Last night I ran a meeting. I looked over the fresh, googly-eyed faces of my peers as they hung on every word I stuttered and tried to present myself as confident and collected. Hey, I took Communications here at Wharton, this is no problem! Back straight, make eye contact, zip your fly, emphasize important points - three of four ain't too bad, right?

As I tucked back my franks and beans, I realized that there actually exists a group of Wharton MBAs who think that I am capable of leading a team. And this is a group of people who know me well, have seen my bathroom, have been sketched out by my trenchcoat and have experienced the Schles Express. If ManPAW is going to teach us anything (questionable), then it should be to prevent situations like this.

But while the future of Follies may have been put into jeopardy, it's been an incredible experience for me. It's given me a clarity and perspective on life that I never had before. After all, if I'm being asked to make decisions, how important can they be? The world will continue to turn, the auction will still frustrate us and Julia will always be susceptible to pomegranate martinis and sketchy first years.

And when I think about everything I could be wasting my time on at Wharton, devoting it to a club I'm passionate about pretty much tops the list. I woke up this morning thinking I could spend the next few hours going to class, writing for Follies, or shaving. And while I've actually spent them writing this column and surfing jizzbomb.com, Follies was tempting.

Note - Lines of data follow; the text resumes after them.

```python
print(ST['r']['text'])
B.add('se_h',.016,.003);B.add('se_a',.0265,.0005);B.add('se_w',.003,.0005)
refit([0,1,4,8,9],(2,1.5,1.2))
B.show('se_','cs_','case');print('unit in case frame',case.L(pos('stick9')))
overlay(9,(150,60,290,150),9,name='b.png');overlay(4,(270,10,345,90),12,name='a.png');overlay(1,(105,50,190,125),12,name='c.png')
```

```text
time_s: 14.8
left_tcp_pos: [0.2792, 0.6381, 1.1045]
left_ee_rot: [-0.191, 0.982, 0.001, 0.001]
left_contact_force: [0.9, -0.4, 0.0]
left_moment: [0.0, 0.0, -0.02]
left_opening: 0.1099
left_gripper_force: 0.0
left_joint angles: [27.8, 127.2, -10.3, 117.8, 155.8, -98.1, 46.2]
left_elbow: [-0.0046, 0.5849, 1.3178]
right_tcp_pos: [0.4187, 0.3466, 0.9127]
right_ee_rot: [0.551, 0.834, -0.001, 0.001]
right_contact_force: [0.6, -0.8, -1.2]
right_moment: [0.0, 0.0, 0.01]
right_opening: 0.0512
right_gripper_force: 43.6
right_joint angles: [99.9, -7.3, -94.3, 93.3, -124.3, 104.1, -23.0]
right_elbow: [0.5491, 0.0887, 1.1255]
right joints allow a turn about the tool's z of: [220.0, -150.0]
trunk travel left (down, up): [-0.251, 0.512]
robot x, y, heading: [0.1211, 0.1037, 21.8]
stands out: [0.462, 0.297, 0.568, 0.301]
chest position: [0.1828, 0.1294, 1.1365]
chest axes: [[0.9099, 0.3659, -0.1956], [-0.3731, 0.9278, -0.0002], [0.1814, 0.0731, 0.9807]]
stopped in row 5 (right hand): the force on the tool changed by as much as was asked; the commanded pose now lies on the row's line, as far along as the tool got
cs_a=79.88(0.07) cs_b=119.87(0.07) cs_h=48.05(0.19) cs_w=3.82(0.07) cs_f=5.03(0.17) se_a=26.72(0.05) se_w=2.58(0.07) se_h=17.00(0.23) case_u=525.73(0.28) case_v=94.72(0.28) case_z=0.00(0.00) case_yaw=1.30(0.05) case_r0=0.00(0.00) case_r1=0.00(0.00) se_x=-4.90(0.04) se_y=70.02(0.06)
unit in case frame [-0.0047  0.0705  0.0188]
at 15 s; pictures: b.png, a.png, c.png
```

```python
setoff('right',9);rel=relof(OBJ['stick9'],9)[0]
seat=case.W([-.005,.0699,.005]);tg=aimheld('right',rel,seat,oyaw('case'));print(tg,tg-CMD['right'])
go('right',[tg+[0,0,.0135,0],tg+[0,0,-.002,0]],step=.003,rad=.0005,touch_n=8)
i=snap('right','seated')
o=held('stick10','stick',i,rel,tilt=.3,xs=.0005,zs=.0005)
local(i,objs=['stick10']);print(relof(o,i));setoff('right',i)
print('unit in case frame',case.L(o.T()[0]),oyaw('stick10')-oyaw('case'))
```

Our two years here at Wharton are a time to take on new responsibilities - to push ourselves to the limit and learn what we can (and, often, can't) handle. We experiment. We lead. We make awkward and ambiguous sexual advances towards our TAs, even as they're trying to devise creative ways to get us in bed without outright guaranteeing an A. It's all a part of the wonderful low-risk Wharton environment, where the only downside of failure is that you're developing a reputation among 1,600 future business leaders that will last a lifetime. At least the Wharton Journal doesn't keep archives…does it? DOES IT?!?

I know we get stretched pretty thin here - but it's all about prioritizing. I'll take leadership experience and three LTs over D-List and eight hours sleep any day. Now I just need to get those employers to see things my way…

She Said

Remember what they first tell you when you get to Wharton? Try new things! Challenge yourself! Get out of your comfort zone! And so you decide to join eight clubs, adding them to your shopping cart on the WGA Store with the flippancy of buying groceries. And you attend their events-well, sporadically at least. Fine, you went to one Culinary Club happy hour and never really got back on the field for rugby practice. Things just get so busy, and by Q3-shit-you need a job. To the back burner that Diversity Rep role goes. And hey, it's all good.